Potwierdziły się obawy mieszkańców - na terenie MPWiK składowana jest skażona ziemia!

04 stycznia 2016

Drukuj artykuł
Kategoria:
Wydarzenia

Urząd Miasta Mysłowice otrzymał od Wojewódzkiego Inspektoratu Ochrony Środowiska wyniki badań gruntu z terenu budowy centrum handlowego, które potwierdzają znaczne przekroczenia dopuszczalnych wartości metali ciężkich i innych niebezpiecznych związków chemicznych. Tym samym potwierdziły się zarzuty protestujących mieszkańców dzielnicy Bończyk.

Skażona ziemia w tak wielkich ilościach to duży problem dla Miasta i miejskiej spółki MPWiK, na której terenie składowany jest niebezpieczny dla okolicznych mieszkańców odpad.

W celu określenia kierunków najbliższych działań, mysłowicki MPWiK podobno nawiązał współpracę z Instytutem Ekologii Terenów Uprzemysłowionych w Katowicach. Instytut jest placówką naukowo - badawczą nadzorowaną przez ministra środowiska. Jakie to działania i ile one będą kosztowały mieszkańców Mysłowic, nikt nie poinformował w formie oficjalnej miejskich radnych, którzy domagali się pełnej informacji podczas posiedzenia komisji gospodarki miejskiej.
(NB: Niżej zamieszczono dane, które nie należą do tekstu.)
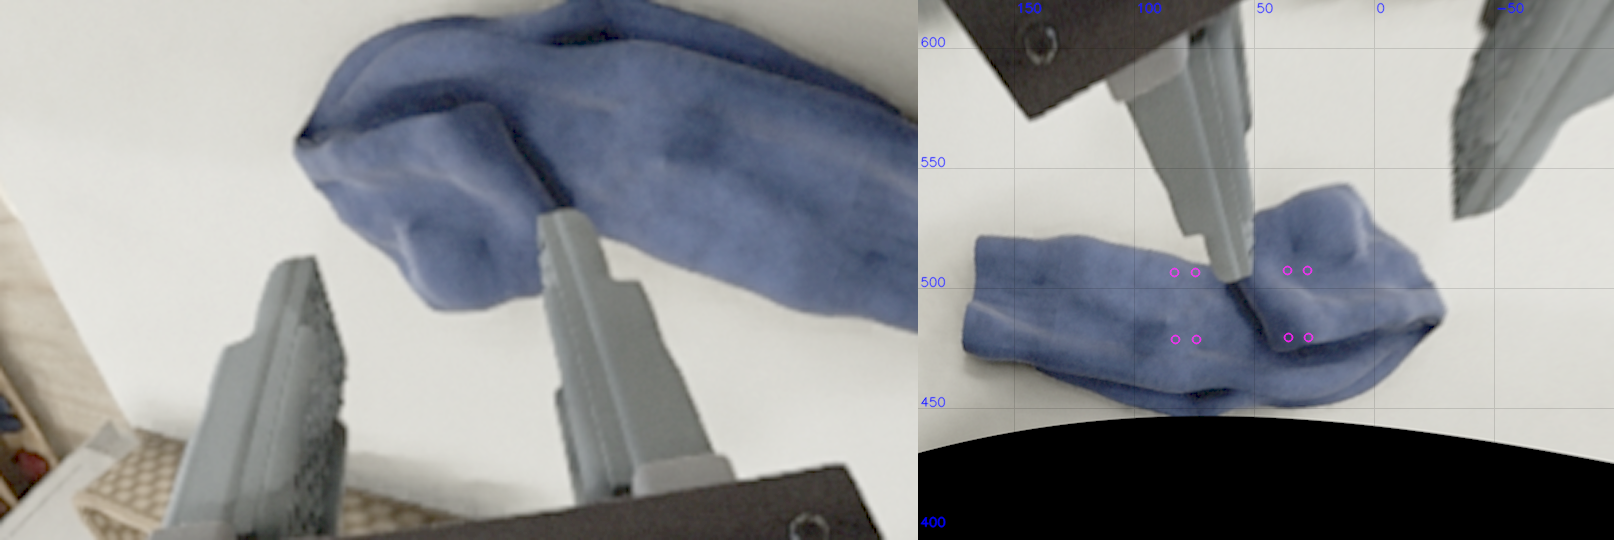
Zastanawiająca współpraca z biznesmenem!
Przypominamy, że w grudniu odbyło się posiedzenie dwóch połączonych komisji, gospodarki i finansów, na które przybyła grupa mieszkańców, aby poinformować o tym, że skażona ziemia wywożona jest na gminny teren, a przy okazji mieszana jest z nieskażoną, aby zminimalizować zagrożenie. Wtedy to prezydent Edward Lasok  stwierdził, że osoba, która rozpętała medialne piekło ze składowaniem skażonej ziemi, to mało wiarygodny biznesmen, którego zna i który już wcześniej przysporzył Miastu kłopoty. Po kilku dniach niestety okazało się, że to ów biznesmen i mieszkańcy mają rację, a nie pan prezydent Lasok.
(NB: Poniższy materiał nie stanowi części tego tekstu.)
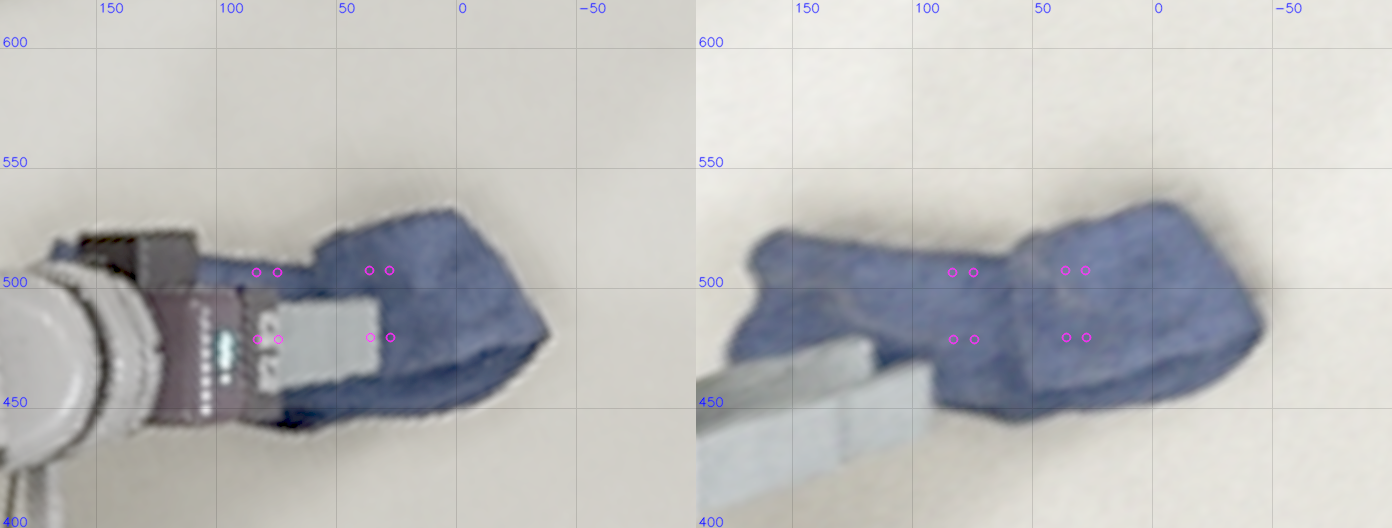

Biznesmen, którego prezydent Lasok uważa za postać niewiarygodną i jak stwierdził, bez stałego adresu zameldowania, często widywany był w Urzędzie Miasta w jednym z gabinetów bardzo wpływowego samorządowca - bliskiego współpracownika prezydenta! - mówi jeden z radnych miejskich, który pamięta awanturę, która dotyczyła miejskiego kąpieliska Słupna Park, gdzie doszło do dewastacji gminnego majątku, a następnie "wyciszenia" sprawy!
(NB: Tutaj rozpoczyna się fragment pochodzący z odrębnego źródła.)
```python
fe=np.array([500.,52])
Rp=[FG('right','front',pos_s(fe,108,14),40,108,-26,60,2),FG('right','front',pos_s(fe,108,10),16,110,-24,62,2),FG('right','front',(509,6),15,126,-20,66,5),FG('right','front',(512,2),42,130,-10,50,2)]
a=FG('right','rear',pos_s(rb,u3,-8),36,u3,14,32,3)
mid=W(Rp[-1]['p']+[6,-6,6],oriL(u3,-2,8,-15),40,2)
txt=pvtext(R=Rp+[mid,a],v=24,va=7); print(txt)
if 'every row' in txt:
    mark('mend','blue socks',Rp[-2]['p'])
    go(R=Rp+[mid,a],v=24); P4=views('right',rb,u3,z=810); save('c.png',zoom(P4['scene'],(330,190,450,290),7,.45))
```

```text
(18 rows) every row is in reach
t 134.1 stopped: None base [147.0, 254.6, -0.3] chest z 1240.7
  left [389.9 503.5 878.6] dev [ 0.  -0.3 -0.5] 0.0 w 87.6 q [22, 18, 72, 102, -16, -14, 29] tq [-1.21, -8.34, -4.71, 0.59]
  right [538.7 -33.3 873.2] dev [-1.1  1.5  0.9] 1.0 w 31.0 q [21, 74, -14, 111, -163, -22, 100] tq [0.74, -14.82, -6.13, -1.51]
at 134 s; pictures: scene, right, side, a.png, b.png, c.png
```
To ten sam człowiek, który brał udział w składowaniu odpadów niebezpiecznych dla środowiska przy ulicy Laryskiej. Tam od około dwóch lat prowadzone jest postępowanie prokuratorskie, bez namacalnych efektów. Ten człowiek dzierżawił również kąpielisko Słupna Park, które zostało zdewastowane i do dzisiaj prezydent Lasok oraz jego współpracownicy, nie złożyli zawiadomienia o popełnieniu poważnego przestępstwa, gdzie zniszczone zostało mienie publiczne! Patrząc na sprawę z boku, widać dziwne powiązania i zależności, które przyniosły Miastu opłakane skutki m.in. przy Laryskiej i Stadionowej!  - zastanawiające jest również to, że jeszcze nie tak dawno aktywni społecznie radni miejscy i dzielnicowi z okolic skażonego terenu milczą i nie dostrzegają problemu - mówi jedna z zawiadamiających o problemie skażonej ziemi i szemranego biznesmena.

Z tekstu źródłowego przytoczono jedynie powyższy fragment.